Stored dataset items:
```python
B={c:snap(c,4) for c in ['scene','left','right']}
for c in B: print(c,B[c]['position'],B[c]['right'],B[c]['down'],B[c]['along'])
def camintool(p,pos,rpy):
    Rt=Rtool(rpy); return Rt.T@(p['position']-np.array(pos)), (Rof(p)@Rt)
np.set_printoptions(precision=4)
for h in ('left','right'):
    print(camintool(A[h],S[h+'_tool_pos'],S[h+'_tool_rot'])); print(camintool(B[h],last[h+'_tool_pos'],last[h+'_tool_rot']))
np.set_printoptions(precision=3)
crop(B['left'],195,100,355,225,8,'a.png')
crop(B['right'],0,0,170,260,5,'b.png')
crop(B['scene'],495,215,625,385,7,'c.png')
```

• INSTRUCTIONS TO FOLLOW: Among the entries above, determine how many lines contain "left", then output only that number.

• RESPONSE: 3